Once again Catherine saw him as he was now. Far more than years had made him not just a beloved father but also a source of solace in the midst of uncertain and anxious times. “You have changed so much,” she said quietly as she held the small dagger for a moment before adding it to the pile. “I would be hard pressed to even list the ways.”
He lifted his gaze, revealing a dusty streak across his forehead and that same illumination in his eyes. “There is only one change that bears mentioning,” he replied. “And for that I have my Maker to thank. And Andrew for introducing me to Him.”
The present swooped back, and Catherine’s fear gripped her throat and turned her voice husky. “I am so desperately
afraid.” She sank onto a small step stool, her arms wrapped around herself.
John Price’s response offered neither empty solace nor false hope. “God willing, I shall be here to aid and comfort you throughout whatever comes.” He laid his hand on her shoulder, then leaned on it as he pulled forward a chair and eased onto it.
They sat as they were, two generations bound by history, by love, and by Andrew’s current crisis. Finally Catherine was able to ask, “What are you seeking?”
“This.” John Price lifted out the last item, a small packet wrapped in burlap. “I had this strange notion …” he began, then shifted the thought to say, “I had no idea I would live to be such an old man.”

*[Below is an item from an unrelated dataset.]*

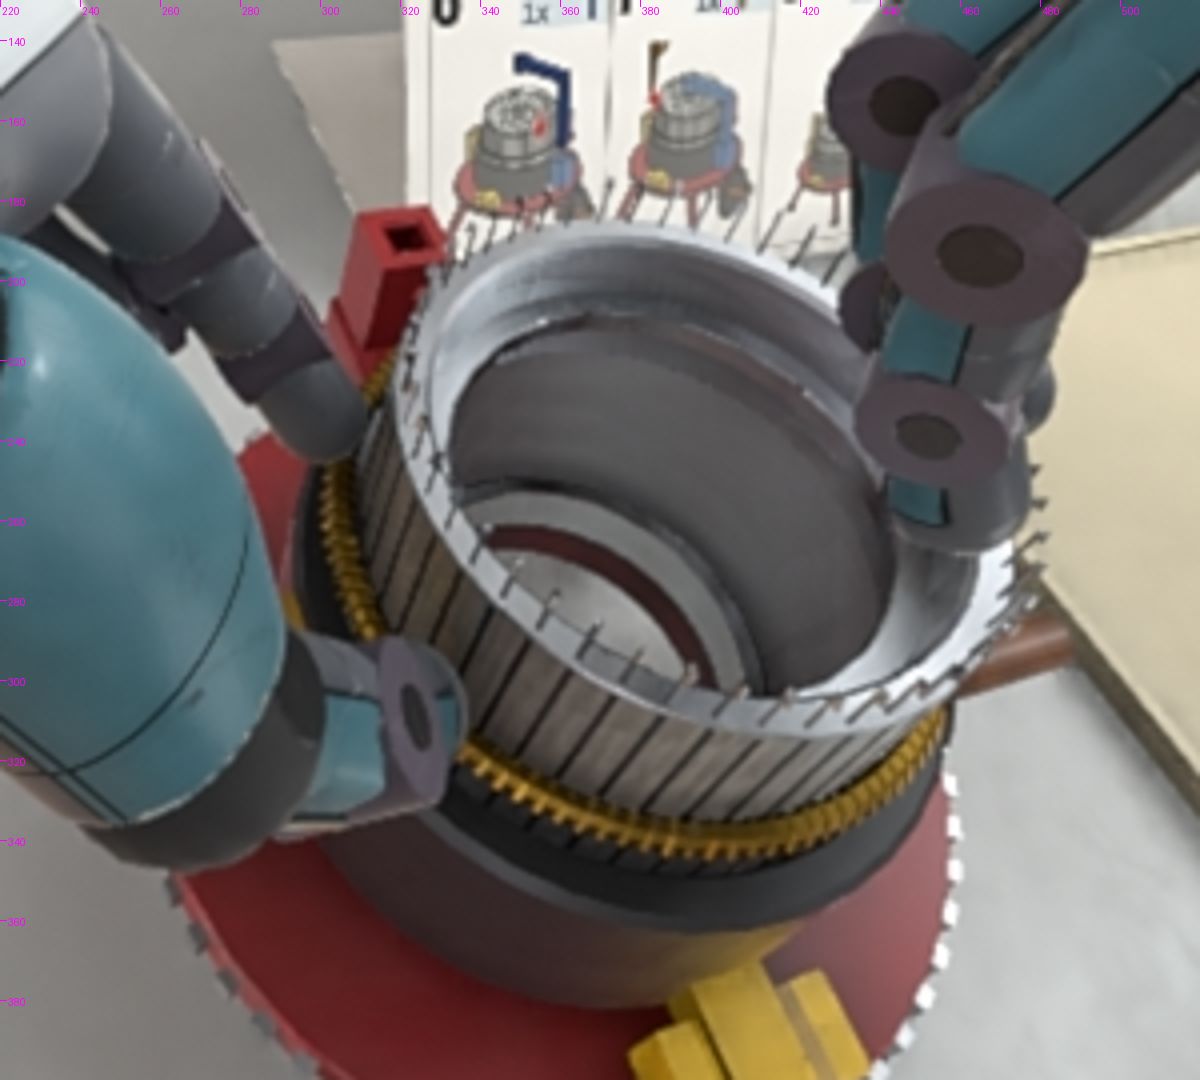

There was a strange expression on his face that Catherine could not understand. Her intuition told her that whatever was in the package held a significance beyond simply another symbol of her father’s past.
He unfolded the burlap to reveal a pair of leather-bound books. The top one was so ancient the locking clasp fell off at his touch. He set it gingerly to one side and offered her the second. “This is your mother’s diary. I should have given this to you years ago.”
“Mother’s?” Catherine’s own voice was little more than a whisper. Other than a chipped china figurine that rested on the mantel, she’d had no idea there was anything else. Her mother’s face and form were only imagined—she had been motherless all her life.
“It was what you said the other night when Andrew was struggling to breathe. About needing someone to lean on. About longing for your mother, wishing you had even a memory. You were so tiny when she …” Unashamedly he wiped at his eyes. “I should have given this to you when you were still a child. But I couldn’t bring myself to share it, not then. Then I felt it would be something for your later years, but over time I forgot I even had it.” He dropped his eyes to what she now held. “Useless old man that I am.”